Jamulus, pedal steel & Pockets writ larger

That’s our new hero, second from left, on lead guitar, circa 1979.

While the prevailing pandemic has wrought considerable havoc with pretty much every nook and cranny of the music scene, nationwide, Pocket Full of Mumbles has managed to emerge all the stronger — and 50 percent bigger.

Founding members Mike Conant and Hal Phillips are pleased to have welcomed Tim Howie on pedal steel and Telecaster. He joined the band in April, when all musicians could do was practice. PFOM debuted the new three-piece lineup and its ever-evolving sound at a private party in Poland early in July.

That gig felt several worlds away from the dark, secluded months of March and April, when Conant and Phillips could do nothing but practice remotely via the online application Jamulus, a quite marvelous technology that allows musicians from the around the world to convene and play together via a specific, remote, third-party server. Conant and Phillips actually stretched the technology one step further, using Jamulus to access each other’s Internet servers directly.
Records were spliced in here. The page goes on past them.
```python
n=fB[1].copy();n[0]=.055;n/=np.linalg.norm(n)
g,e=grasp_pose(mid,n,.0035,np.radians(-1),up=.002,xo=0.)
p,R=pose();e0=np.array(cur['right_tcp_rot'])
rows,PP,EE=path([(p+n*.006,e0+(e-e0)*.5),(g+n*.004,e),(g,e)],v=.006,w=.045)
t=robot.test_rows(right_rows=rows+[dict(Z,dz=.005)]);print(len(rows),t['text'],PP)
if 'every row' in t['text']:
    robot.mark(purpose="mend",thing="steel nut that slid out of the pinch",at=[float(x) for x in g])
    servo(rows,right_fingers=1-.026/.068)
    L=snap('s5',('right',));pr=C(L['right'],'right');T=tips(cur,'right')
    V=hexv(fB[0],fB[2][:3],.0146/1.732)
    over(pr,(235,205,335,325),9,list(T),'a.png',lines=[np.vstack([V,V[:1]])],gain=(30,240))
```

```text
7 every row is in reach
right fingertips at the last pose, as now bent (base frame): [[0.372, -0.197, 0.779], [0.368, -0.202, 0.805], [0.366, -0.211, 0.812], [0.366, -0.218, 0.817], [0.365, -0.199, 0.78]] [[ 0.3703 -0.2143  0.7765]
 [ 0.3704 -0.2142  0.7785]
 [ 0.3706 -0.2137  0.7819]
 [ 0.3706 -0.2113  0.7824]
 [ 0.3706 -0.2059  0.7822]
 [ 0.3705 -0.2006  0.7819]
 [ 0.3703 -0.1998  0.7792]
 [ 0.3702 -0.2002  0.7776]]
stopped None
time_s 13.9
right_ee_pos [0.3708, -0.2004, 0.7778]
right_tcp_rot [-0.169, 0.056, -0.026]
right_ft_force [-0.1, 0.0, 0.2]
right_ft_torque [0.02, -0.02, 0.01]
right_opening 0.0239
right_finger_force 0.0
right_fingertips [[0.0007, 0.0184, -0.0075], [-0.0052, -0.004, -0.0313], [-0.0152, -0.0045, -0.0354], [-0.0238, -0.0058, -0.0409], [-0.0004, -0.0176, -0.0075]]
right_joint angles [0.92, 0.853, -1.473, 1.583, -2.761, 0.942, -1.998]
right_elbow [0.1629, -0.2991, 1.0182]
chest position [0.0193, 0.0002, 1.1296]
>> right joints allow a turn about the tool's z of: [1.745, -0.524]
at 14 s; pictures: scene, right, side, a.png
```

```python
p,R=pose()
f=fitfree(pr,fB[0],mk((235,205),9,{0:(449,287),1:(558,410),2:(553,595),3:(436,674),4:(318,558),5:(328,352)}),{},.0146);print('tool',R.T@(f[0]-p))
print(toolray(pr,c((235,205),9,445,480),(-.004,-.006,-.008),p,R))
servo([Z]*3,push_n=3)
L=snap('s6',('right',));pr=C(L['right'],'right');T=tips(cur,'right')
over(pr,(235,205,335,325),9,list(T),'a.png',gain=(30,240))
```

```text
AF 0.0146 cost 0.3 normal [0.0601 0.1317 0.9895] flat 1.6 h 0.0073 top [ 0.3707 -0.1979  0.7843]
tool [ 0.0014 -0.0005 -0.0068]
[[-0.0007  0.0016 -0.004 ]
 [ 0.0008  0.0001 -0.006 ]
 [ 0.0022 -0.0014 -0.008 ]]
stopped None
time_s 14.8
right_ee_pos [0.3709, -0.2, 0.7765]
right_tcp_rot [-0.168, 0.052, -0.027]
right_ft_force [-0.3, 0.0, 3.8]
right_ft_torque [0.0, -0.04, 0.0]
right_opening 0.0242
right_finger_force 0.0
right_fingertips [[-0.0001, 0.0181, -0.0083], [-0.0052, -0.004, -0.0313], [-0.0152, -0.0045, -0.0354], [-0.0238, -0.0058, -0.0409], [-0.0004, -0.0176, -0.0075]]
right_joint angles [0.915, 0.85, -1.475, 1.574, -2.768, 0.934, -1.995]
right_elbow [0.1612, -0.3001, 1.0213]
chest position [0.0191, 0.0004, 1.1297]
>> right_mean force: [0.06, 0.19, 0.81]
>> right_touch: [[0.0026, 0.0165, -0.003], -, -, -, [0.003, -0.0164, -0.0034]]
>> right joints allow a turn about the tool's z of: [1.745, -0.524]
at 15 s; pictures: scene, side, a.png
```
“For the host, the delay was negligible because the server is right there next to him,” Conant explained. “For the visitor, there was a latency of 40-60 milliseconds, which can feel like quite a lot. Try playing in a field with someone standing 25 feet away. But like anything else, you can account for that delay with practice. And if the connection is good, it starts to feel quite natural.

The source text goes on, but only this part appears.